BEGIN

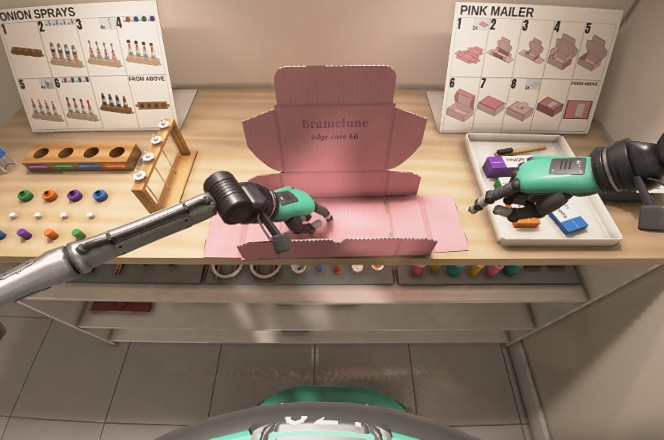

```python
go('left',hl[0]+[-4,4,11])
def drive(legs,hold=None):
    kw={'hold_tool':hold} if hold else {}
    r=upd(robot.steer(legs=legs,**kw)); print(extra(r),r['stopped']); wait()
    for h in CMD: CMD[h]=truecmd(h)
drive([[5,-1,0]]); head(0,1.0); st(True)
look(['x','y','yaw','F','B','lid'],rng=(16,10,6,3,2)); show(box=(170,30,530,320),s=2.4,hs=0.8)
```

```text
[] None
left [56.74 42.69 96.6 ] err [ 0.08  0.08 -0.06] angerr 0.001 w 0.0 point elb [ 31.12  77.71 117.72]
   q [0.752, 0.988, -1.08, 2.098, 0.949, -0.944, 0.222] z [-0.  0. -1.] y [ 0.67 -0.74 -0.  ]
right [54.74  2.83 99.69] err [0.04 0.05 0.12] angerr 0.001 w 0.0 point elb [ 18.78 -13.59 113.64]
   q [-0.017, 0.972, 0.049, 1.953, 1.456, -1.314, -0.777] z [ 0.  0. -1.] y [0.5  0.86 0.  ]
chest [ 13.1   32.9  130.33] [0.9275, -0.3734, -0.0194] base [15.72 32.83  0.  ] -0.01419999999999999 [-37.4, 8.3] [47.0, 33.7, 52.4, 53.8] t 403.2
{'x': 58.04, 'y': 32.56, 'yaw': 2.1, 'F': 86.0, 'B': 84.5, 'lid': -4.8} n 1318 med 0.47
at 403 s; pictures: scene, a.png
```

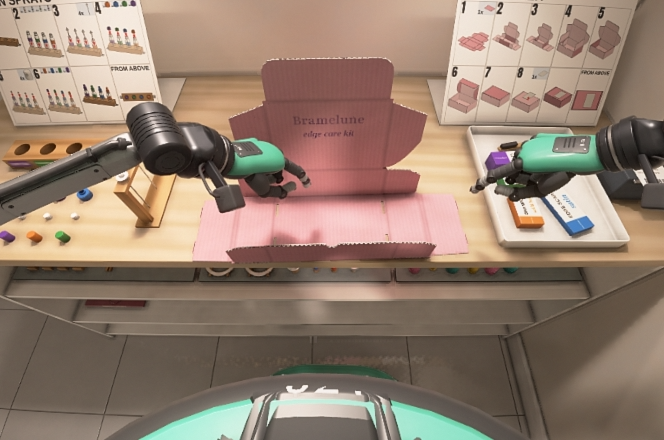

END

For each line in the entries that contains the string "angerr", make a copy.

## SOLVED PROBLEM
left [56.74 42.69 96.6 ] err [ 0.08  0.08 -0.06] angerr 0.001 w 0.0 point elb [ 31.12  77.71 117.72]
right [54.74  2.83 99.69] err [0.04 0.05 0.12] angerr 0.001 w 0.0 point elb [ 18.78 -13.59 113.64]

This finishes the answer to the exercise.